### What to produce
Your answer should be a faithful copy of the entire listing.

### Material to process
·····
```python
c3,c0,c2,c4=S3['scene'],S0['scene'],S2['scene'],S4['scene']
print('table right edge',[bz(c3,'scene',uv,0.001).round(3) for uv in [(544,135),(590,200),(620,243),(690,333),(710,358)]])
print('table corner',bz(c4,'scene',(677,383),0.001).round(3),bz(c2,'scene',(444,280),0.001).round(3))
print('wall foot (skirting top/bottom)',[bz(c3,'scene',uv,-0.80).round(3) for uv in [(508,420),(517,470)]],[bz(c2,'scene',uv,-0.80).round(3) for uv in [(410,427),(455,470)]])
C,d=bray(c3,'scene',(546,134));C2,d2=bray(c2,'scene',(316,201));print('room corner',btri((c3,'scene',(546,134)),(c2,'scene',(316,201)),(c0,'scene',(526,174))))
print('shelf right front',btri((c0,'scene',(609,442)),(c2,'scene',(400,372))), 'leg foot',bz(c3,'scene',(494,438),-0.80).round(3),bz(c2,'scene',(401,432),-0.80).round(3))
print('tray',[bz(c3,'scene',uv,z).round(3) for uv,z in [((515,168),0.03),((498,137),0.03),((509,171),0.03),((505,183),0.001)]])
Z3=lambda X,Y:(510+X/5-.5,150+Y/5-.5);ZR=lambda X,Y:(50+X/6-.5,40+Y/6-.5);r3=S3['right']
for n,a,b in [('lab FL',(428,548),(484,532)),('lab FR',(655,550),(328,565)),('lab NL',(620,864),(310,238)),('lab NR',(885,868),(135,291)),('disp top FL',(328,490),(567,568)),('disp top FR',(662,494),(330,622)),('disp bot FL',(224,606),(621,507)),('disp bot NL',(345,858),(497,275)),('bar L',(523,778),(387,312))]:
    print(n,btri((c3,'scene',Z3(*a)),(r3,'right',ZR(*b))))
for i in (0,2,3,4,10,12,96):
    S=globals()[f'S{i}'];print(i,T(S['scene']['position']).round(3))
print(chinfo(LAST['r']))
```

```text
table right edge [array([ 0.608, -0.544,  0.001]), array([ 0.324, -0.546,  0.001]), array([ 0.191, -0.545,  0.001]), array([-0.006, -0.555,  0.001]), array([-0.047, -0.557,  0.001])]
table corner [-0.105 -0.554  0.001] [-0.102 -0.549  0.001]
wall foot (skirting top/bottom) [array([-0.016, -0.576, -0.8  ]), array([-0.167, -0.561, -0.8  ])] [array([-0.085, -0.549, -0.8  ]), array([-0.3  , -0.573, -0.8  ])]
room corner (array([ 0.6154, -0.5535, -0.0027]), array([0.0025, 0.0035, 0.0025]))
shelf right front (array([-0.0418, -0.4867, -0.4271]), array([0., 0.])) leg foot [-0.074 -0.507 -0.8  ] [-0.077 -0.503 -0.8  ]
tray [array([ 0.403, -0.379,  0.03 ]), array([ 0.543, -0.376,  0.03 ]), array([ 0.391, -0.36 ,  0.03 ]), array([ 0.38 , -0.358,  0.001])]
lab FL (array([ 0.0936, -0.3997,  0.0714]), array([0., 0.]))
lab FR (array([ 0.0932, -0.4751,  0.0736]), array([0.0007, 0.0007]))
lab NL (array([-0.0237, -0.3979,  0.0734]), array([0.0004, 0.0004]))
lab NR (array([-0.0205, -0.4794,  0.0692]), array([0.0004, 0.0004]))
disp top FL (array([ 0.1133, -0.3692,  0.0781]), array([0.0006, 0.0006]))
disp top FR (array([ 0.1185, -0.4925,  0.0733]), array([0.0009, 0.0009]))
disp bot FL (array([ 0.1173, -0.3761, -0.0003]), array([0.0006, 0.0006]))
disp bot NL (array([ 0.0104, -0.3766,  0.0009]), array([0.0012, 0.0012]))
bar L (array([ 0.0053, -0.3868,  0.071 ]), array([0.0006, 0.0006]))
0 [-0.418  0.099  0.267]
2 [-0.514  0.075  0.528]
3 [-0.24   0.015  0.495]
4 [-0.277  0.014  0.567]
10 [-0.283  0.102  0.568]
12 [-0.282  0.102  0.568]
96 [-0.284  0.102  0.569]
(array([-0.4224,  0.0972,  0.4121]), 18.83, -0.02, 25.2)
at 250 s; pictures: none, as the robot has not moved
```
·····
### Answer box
```python
c3,c0,c2,c4=S3['scene'],S0['scene'],S2['scene'],S4['scene']
print('table right edge',[bz(c3,'scene',uv,0.001).round(3) for uv in [(544,135),(590,200),(620,243),(690,333),(710,358)]])
print('table corner',bz(c4,'scene',(677,383),0.001).round(3),bz(c2,'scene',(444,280),0.001).round(3))
print('wall foot (skirting top/bottom)',[bz(c3,'scene',uv,-0.80).round(3) for uv in [(508,420),(517,470)]],[bz(c2,'scene',uv,-0.80).round(3) for uv in [(410,427),(455,470)]])
C,d=bray(c3,'scene',(546,134));C2,d2=bray(c2,'scene',(316,201));print('room corner',btri((c3,'scene',(546,134)),(c2,'scene',(316,201)),(c0,'scene',(526,174))))
print('shelf right front',btri((c0,'scene',(609,442)),(c2,'scene',(400,372))), 'leg foot',bz(c3,'scene',(494,438),-0.80).round(3),bz(c2,'scene',(401,432),-0.80).round(3))
print('tray',[bz(c3,'scene',uv,z).round(3) for uv,z in [((515,168),0.03),((498,137),0.03),((509,171),0.03),((505,183),0.001)]])
Z3=lambda X,Y:(510+X/5-.5,150+Y/5-.5);ZR=lambda X,Y:(50+X/6-.5,40+Y/6-.5);r3=S3['right']
for n,a,b in [('lab FL',(428,548),(484,532)),('lab FR',(655,550),(328,565)),('lab NL',(620,864),(310,238)),('lab NR',(885,868),(135,291)),('disp top FL',(328,490),(567,568)),('disp top FR',(662,494),(330,622)),('disp bot FL',(224,606),(621,507)),('disp bot NL',(345,858),(497,275)),('bar L',(523,778),(387,312))]:
    print(n,btri((c3,'scene',Z3(*a)),(r3,'right',ZR(*b))))
for i in (0,2,3,4,10,12,96):
    S=globals()[f'S{i}'];print(i,T(S['scene']['position']).round(3))
print(chinfo(LAST['r']))
```

```text
table right edge [array([ 0.608, -0.544,  0.001]), array([ 0.324, -0.546,  0.001]), array([ 0.191, -0.545,  0.001]), array([-0.006, -0.555,  0.001]), array([-0.047, -0.557,  0.001])]
table corner [-0.105 -0.554  0.001] [-0.102 -0.549  0.001]
wall foot (skirting top/bottom) [array([-0.016, -0.576, -0.8  ]), array([-0.167, -0.561, -0.8  ])] [array([-0.085, -0.549, -0.8  ]), array([-0.3  , -0.573, -0.8  ])]
room corner (array([ 0.6154, -0.5535, -0.0027]), array([0.0025, 0.0035, 0.0025]))
shelf right front (array([-0.0418, -0.4867, -0.4271]), array([0., 0.])) leg foot [-0.074 -0.507 -0.8  ] [-0.077 -0.503 -0.8  ]
tray [array([ 0.403, -0.379,  0.03 ]), array([ 0.543, -0.376,  0.03 ]), array([ 0.391, -0.36 ,  0.03 ]), array([ 0.38 , -0.358,  0.001])]
lab FL (array([ 0.0936, -0.3997,  0.0714]), array([0., 0.]))
lab FR (array([ 0.0932, -0.4751,  0.0736]), array([0.0007, 0.0007]))
lab NL (array([-0.0237, -0.3979,  0.0734]), array([0.0004, 0.0004]))
lab NR (array([-0.0205, -0.4794,  0.0692]), array([0.0004, 0.0004]))
disp top FL (array([ 0.1133, -0.3692,  0.0781]), array([0.0006, 0.0006]))
disp top FR (array([ 0.1185, -0.4925,  0.0733]), array([0.0009, 0.0009]))
disp bot FL (array([ 0.1173, -0.3761, -0.0003]), array([0.0006, 0.0006]))
disp bot NL (array([ 0.0104, -0.3766,  0.0009]), array([0.0012, 0.0012]))
bar L (array([ 0.0053, -0.3868,  0.071 ]), array([0.0006, 0.0006]))
0 [-0.418  0.099  0.267]
2 [-0.514  0.075  0.528]
3 [-0.24   0.015  0.495]
4 [-0.277  0.014  0.567]
10 [-0.283  0.102  0.568]
12 [-0.282  0.102  0.568]
96 [-0.284  0.102  0.569]
(array([-0.4224,  0.0972,  0.4121]), 18.83, -0.02, 25.2)
at 250 s; pictures: none, as the robot has not moved
```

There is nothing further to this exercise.